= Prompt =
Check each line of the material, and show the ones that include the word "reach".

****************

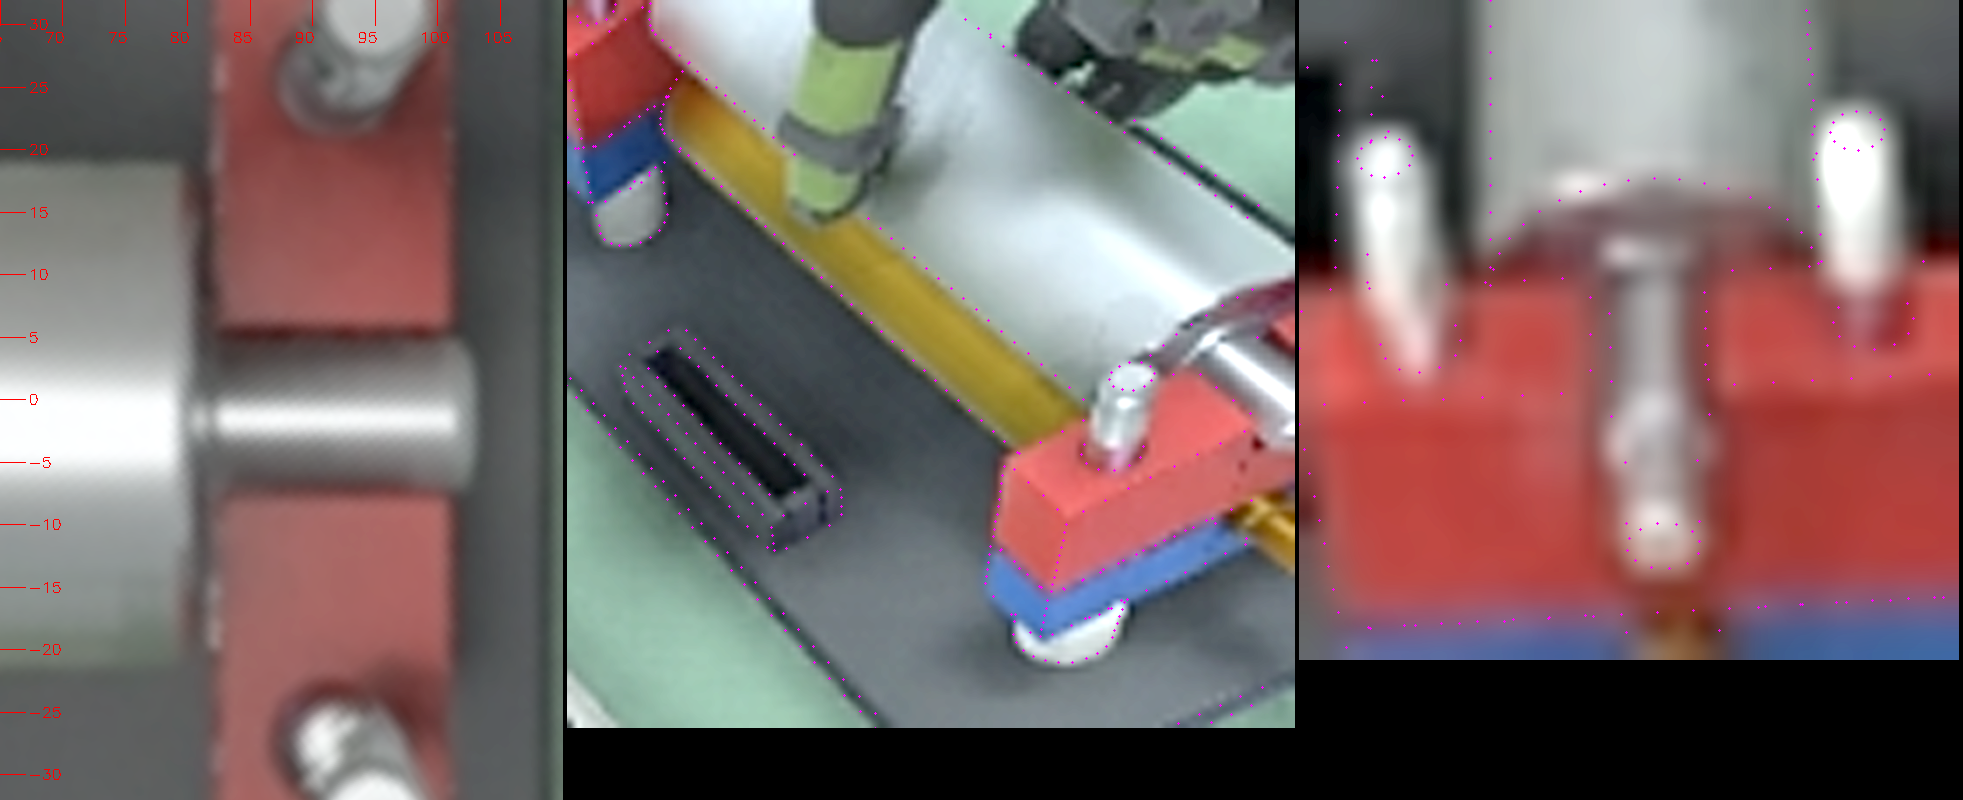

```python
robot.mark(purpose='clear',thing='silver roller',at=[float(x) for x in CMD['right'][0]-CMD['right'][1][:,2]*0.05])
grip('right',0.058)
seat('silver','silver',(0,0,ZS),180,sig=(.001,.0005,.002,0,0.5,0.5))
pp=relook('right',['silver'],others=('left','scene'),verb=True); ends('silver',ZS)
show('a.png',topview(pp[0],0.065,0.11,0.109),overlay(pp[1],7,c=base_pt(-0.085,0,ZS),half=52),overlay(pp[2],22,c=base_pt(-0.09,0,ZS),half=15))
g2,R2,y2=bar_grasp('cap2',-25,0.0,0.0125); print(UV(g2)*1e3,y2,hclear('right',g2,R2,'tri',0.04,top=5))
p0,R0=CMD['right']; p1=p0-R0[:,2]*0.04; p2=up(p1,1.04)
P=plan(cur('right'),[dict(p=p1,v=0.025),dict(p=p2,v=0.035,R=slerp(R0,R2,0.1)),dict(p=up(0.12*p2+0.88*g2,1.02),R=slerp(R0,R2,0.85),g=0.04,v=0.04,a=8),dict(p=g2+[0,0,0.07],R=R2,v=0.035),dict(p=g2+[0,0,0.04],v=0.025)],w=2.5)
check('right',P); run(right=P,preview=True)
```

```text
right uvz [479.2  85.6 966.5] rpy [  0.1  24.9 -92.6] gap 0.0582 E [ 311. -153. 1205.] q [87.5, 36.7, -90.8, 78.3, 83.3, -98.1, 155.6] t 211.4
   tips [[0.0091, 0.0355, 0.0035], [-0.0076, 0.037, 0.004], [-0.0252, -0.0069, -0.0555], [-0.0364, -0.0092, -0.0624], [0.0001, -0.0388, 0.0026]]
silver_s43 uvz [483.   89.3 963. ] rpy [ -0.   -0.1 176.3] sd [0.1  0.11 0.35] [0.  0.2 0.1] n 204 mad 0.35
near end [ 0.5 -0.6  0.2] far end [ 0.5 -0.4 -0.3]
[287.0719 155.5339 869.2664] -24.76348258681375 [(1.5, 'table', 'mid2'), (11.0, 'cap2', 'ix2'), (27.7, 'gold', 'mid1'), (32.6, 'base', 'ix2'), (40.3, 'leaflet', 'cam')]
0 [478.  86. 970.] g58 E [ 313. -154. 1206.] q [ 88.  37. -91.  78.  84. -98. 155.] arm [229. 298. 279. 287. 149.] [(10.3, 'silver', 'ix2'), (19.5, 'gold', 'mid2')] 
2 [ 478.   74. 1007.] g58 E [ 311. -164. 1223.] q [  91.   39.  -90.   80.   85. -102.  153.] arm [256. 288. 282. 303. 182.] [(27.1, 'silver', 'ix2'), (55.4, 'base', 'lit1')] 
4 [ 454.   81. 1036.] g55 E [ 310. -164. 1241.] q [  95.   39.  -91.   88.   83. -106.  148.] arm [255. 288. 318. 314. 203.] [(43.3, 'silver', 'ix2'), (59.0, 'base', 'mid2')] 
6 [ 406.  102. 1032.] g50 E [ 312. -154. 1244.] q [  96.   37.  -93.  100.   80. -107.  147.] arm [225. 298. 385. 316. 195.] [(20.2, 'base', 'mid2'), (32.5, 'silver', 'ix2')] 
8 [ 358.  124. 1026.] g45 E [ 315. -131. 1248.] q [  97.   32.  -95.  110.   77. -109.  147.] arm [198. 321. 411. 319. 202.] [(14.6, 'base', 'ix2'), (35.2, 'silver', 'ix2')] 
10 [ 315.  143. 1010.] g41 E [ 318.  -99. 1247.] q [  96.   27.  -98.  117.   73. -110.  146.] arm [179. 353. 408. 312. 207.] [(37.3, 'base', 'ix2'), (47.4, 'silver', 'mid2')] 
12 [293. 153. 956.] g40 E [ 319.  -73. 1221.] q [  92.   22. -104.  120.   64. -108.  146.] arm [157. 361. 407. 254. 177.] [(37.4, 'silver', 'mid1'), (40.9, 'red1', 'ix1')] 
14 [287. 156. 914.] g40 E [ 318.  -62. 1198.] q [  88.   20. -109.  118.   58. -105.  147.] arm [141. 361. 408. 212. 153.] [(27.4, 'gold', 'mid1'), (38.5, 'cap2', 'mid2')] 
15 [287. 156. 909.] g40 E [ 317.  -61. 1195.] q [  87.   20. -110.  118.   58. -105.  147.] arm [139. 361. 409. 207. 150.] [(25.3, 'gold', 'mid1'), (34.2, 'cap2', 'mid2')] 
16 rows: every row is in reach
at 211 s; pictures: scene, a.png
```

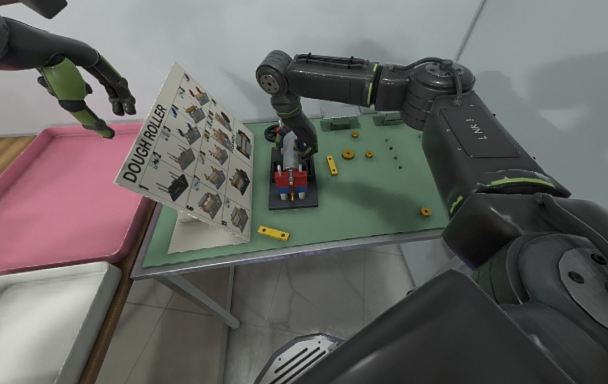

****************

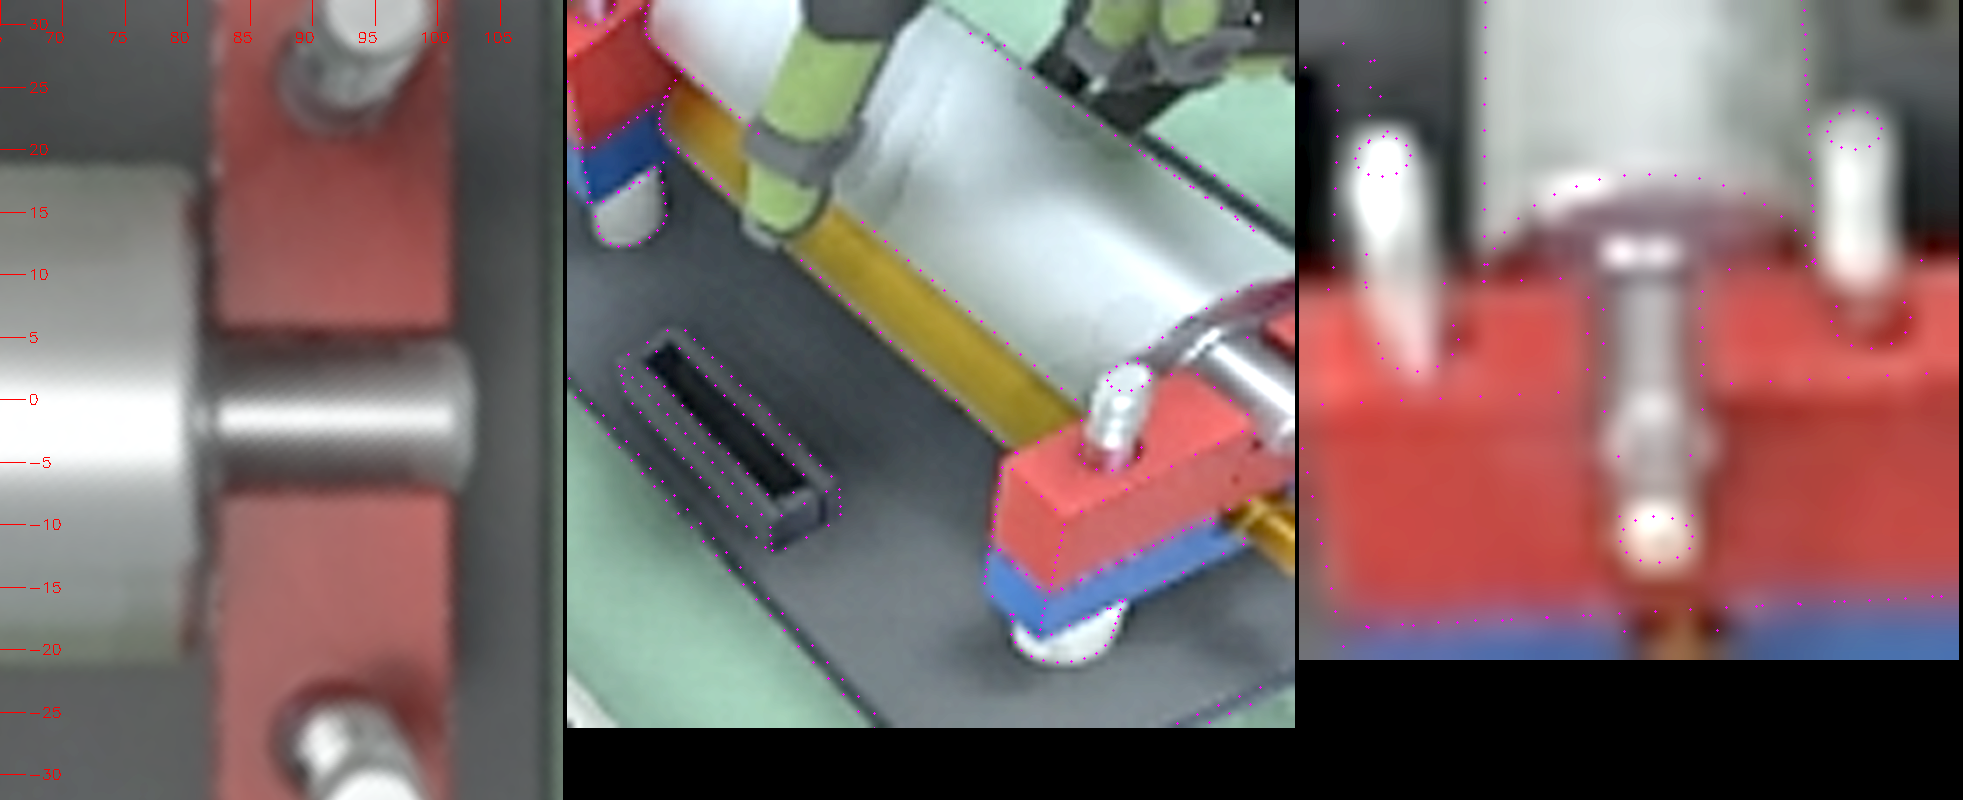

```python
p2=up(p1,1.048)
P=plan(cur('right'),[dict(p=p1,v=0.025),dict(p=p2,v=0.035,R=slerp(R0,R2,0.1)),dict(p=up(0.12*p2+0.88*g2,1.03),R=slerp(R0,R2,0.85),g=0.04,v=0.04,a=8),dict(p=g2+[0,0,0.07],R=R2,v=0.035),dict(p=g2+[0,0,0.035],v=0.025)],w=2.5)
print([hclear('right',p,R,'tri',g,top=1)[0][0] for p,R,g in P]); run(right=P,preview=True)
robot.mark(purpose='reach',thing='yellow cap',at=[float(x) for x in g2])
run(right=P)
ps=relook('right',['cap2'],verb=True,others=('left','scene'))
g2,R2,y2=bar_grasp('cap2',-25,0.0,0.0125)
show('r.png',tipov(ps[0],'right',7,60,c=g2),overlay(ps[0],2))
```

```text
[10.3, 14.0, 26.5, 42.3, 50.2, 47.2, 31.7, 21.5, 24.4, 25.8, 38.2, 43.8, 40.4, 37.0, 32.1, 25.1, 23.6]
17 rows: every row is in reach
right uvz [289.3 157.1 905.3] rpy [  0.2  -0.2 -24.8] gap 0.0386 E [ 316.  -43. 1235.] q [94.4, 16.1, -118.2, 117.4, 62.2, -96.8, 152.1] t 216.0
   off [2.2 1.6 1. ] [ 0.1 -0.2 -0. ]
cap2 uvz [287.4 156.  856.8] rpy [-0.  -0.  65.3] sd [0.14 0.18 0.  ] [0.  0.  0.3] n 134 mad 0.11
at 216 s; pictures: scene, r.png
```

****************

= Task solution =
16 rows: every row is in reach
robot.mark(purpose='reach',thing='yellow cap',at=[float(x) for x in g2])
17 rows: every row is in reach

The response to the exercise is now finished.